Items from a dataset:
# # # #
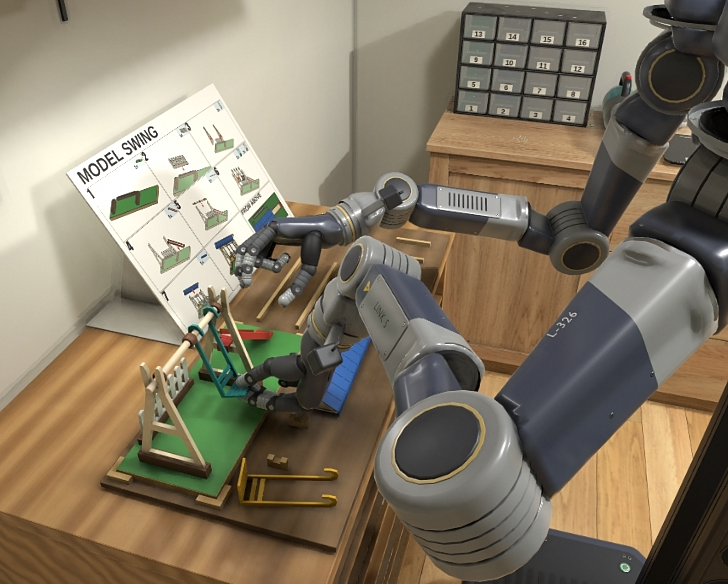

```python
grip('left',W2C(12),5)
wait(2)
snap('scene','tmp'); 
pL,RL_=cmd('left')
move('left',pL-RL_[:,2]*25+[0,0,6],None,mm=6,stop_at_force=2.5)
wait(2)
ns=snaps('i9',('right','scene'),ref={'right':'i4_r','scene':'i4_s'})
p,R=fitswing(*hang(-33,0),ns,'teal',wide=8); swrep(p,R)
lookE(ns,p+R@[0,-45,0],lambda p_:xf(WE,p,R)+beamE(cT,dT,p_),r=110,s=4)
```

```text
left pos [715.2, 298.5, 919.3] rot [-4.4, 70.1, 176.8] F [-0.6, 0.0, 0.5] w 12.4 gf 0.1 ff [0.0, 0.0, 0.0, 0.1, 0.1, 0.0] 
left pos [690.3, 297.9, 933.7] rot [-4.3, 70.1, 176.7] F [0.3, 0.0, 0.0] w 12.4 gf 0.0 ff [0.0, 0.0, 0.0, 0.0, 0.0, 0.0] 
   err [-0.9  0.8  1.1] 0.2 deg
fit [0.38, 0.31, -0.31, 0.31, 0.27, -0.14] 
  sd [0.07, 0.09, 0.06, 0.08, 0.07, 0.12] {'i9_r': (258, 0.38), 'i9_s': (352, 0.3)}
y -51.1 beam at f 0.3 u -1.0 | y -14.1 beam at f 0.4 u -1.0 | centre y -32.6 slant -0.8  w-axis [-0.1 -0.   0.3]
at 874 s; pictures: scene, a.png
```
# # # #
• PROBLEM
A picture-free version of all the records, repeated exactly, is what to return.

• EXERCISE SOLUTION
```python
grip('left',W2C(12),5)
wait(2)
snap('scene','tmp'); 
pL,RL_=cmd('left')
move('left',pL-RL_[:,2]*25+[0,0,6],None,mm=6,stop_at_force=2.5)
wait(2)
ns=snaps('i9',('right','scene'),ref={'right':'i4_r','scene':'i4_s'})
p,R=fitswing(*hang(-33,0),ns,'teal',wide=8); swrep(p,R)
lookE(ns,p+R@[0,-45,0],lambda p_:xf(WE,p,R)+beamE(cT,dT,p_),r=110,s=4)
```

```text
left pos [715.2, 298.5, 919.3] rot [-4.4, 70.1, 176.8] F [-0.6, 0.0, 0.5] w 12.4 gf 0.1 ff [0.0, 0.0, 0.0, 0.1, 0.1, 0.0] 
left pos [690.3, 297.9, 933.7] rot [-4.3, 70.1, 176.7] F [0.3, 0.0, 0.0] w 12.4 gf 0.0 ff [0.0, 0.0, 0.0, 0.0, 0.0, 0.0] 
   err [-0.9  0.8  1.1] 0.2 deg
fit [0.38, 0.31, -0.31, 0.31, 0.27, -0.14] 
  sd [0.07, 0.09, 0.06, 0.08, 0.07, 0.12] {'i9_r': (258, 0.38), 'i9_s': (352, 0.3)}
y -51.1 beam at f 0.3 u -1.0 | y -14.1 beam at f 0.4 u -1.0 | centre y -32.6 slant -0.8  w-axis [-0.1 -0.   0.3]
at 874 s; pictures: scene, a.png
```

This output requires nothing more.